In the Bowl Vegetarian Noodle Bistro is a vegetarian’s dream come true. At first glance, it’s a Thai noodle restaurant that features an extensive menu with both noodle and non-noodle options but if carnivores allow themselves to try their variety of soy-based meat options, they might find themselves renouncing their meaty ways.
You can browse it for yourself by clicking here, but what you’ll notice is that the menu is divided into “episodes” and that there are a ton of them. There are appetizers (the “Starter Episode” – and my favorite are the soy chicken nuggets, but I can also vouch for the Melting Culture), salads, curries, soups, fried rice options, stir fried options, and noodle options. Each entree is served with a complimentary dessert – usually a red bean or rice pudding of sorts that helps to extinguish the fire in your mouth if you mistakenly order too much spice.
The menu is endlessly customizable and you can eat each thing in about 10 different ways. For example, there are five different “meats” to choose from (unless you are specifically ordering the BEEF noodle soup): chicken, beef, duck, fish and prawns – or you can order fresh or fried tofu.

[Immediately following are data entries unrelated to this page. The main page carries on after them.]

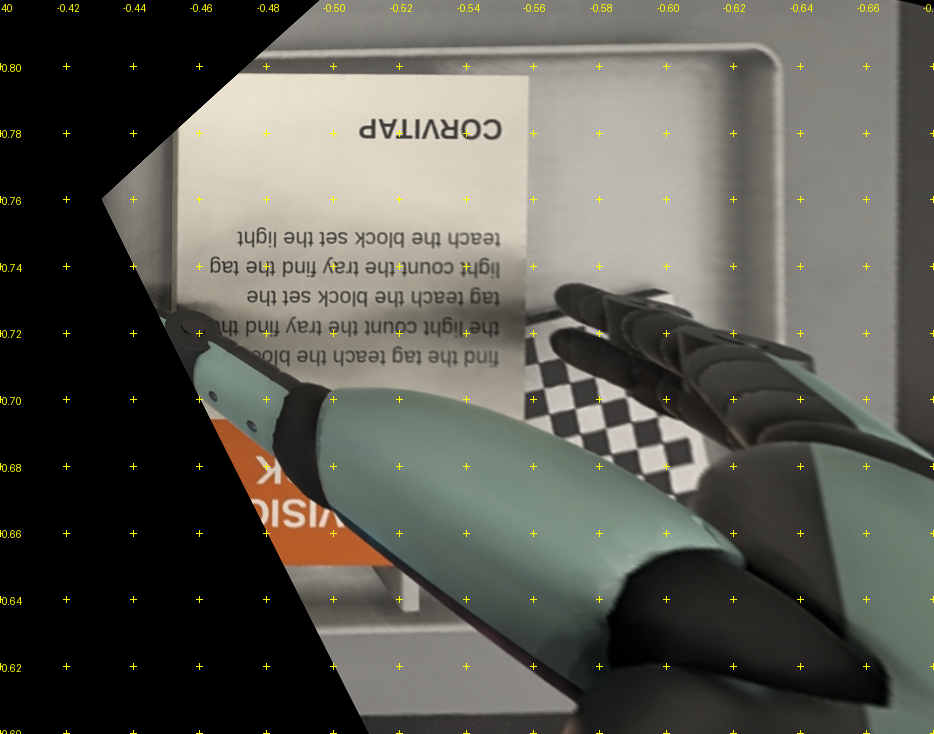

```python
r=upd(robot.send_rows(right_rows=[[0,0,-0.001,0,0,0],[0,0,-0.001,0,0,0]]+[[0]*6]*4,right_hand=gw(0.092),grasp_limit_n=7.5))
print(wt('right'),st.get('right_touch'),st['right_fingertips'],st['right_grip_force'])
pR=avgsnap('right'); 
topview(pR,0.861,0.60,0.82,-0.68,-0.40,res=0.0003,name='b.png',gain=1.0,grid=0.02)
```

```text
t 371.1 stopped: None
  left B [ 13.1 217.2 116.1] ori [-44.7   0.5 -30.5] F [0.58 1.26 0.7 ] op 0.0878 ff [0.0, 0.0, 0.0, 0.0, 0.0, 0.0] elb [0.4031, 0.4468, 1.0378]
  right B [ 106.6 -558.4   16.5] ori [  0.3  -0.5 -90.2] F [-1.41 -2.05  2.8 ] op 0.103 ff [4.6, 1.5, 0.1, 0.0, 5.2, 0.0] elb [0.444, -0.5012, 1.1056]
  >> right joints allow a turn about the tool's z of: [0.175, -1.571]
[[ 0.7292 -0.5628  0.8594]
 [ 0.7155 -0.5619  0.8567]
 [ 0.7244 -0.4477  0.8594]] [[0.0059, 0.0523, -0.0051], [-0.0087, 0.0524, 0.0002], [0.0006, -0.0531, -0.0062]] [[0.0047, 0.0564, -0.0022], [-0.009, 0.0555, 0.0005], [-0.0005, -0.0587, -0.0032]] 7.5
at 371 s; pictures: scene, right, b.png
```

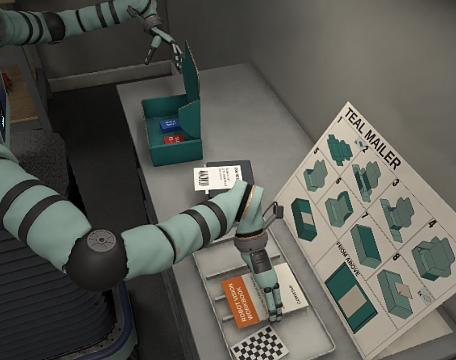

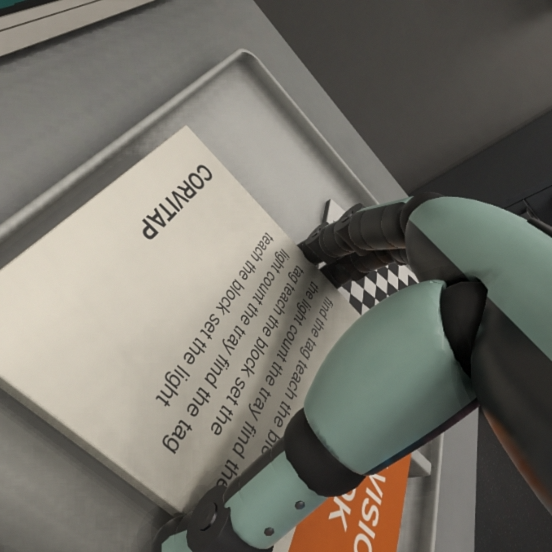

Now unless you’re a committed vegetarian or vegan, the thought of fake meat is probably making you raise an eyebrow. I entered with a healthy dose of skepticism – my only faux meat experiences have been negative. But once you try the meat at In the Bowl, you’ll find yourself scouring the menu to find out if you could order just a plate of meat alone. It’s that good. I have tried more than once to figure out how to make it at home and have never once found anything like it.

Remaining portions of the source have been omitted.